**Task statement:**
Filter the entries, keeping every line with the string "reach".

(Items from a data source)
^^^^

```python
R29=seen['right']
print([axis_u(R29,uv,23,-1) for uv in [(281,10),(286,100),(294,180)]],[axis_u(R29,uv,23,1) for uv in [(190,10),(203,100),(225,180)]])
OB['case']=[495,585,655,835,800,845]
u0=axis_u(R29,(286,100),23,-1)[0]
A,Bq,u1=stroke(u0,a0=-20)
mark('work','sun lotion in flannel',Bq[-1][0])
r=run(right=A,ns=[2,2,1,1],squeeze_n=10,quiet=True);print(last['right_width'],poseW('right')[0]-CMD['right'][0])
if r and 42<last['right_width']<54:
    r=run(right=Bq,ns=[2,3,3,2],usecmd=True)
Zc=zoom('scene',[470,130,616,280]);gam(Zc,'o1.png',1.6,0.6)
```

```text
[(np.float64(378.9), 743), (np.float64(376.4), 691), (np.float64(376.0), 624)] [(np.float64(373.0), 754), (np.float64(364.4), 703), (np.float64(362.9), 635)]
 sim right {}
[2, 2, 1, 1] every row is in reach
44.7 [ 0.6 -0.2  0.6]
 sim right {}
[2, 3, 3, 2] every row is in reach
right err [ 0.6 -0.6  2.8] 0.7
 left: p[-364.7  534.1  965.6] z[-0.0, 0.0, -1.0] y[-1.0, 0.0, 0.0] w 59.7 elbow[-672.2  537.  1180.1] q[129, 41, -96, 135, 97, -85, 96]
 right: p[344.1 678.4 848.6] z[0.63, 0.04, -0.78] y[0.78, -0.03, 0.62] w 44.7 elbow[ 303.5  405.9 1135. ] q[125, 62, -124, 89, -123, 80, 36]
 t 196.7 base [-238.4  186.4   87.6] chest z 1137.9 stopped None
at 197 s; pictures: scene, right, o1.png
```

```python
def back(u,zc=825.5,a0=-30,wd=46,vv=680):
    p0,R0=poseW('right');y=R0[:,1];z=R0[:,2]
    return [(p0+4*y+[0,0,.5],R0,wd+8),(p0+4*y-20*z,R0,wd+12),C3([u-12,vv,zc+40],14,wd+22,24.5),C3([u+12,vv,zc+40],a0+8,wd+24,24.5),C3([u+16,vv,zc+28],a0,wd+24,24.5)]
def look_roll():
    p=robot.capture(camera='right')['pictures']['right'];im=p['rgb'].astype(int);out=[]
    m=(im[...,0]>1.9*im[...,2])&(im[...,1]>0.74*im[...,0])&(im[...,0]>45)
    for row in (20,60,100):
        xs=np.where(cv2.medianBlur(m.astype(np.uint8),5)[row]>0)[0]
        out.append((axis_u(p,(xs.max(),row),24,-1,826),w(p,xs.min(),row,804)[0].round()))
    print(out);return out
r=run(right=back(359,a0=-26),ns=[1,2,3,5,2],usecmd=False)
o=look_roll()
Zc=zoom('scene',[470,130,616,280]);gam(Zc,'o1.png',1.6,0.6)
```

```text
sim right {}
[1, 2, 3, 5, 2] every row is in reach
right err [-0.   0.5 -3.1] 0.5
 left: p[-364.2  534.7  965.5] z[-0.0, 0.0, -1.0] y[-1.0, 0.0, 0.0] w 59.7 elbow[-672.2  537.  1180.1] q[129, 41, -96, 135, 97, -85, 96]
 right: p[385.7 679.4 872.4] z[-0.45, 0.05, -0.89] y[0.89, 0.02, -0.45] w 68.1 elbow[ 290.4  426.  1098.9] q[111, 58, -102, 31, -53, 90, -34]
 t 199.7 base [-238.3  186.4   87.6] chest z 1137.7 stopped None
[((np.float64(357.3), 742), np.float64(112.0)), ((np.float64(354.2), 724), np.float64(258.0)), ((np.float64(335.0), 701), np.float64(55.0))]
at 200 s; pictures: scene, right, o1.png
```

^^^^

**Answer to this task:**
[2, 2, 1, 1] every row is in reach
[2, 3, 3, 2] every row is in reach
[1, 2, 3, 5, 2] every row is in reach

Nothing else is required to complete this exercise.